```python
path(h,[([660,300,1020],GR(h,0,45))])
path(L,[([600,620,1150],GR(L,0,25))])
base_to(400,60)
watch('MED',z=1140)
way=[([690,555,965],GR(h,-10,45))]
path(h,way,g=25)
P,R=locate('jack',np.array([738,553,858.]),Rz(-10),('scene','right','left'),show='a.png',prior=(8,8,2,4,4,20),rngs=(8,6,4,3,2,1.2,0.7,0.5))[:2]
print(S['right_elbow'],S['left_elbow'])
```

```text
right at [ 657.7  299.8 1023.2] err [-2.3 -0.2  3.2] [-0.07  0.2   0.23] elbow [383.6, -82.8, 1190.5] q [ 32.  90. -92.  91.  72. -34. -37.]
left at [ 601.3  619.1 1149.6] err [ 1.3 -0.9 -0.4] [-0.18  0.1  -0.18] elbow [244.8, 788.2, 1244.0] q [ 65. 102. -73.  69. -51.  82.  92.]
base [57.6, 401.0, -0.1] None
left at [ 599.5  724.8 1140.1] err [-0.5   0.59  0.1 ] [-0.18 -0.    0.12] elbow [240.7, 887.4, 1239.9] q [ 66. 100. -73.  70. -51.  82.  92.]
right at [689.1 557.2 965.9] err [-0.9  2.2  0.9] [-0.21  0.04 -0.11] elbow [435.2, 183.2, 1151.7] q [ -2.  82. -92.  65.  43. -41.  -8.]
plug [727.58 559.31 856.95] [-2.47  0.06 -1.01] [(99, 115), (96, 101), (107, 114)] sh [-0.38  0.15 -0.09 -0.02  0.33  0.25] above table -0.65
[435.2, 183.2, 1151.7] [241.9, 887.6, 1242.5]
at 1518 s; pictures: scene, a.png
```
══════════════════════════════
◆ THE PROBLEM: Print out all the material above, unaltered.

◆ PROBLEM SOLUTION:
```python
path(h,[([660,300,1020],GR(h,0,45))])
path(L,[([600,620,1150],GR(L,0,25))])
base_to(400,60)
watch('MED',z=1140)
way=[([690,555,965],GR(h,-10,45))]
path(h,way,g=25)
P,R=locate('jack',np.array([738,553,858.]),Rz(-10),('scene','right','left'),show='a.png',prior=(8,8,2,4,4,20),rngs=(8,6,4,3,2,1.2,0.7,0.5))[:2]
print(S['right_elbow'],S['left_elbow'])
```

```text
right at [ 657.7  299.8 1023.2] err [-2.3 -0.2  3.2] [-0.07  0.2   0.23] elbow [383.6, -82.8, 1190.5] q [ 32.  90. -92.  91.  72. -34. -37.]
left at [ 601.3  619.1 1149.6] err [ 1.3 -0.9 -0.4] [-0.18  0.1  -0.18] elbow [244.8, 788.2, 1244.0] q [ 65. 102. -73.  69. -51.  82.  92.]
base [57.6, 401.0, -0.1] None
left at [ 599.5  724.8 1140.1] err [-0.5   0.59  0.1 ] [-0.18 -0.    0.12] elbow [240.7, 887.4, 1239.9] q [ 66. 100. -73.  70. -51.  82.  92.]
right at [689.1 557.2 965.9] err [-0.9  2.2  0.9] [-0.21  0.04 -0.11] elbow [435.2, 183.2, 1151.7] q [ -2.  82. -92.  65.  43. -41.  -8.]
plug [727.58 559.31 856.95] [-2.47  0.06 -1.01] [(99, 115), (96, 101), (107, 114)] sh [-0.38  0.15 -0.09 -0.02  0.33  0.25] above table -0.65
[435.2, 183.2, 1151.7] [241.9, 887.6, 1242.5]
at 1518 s; pictures: scene, a.png
```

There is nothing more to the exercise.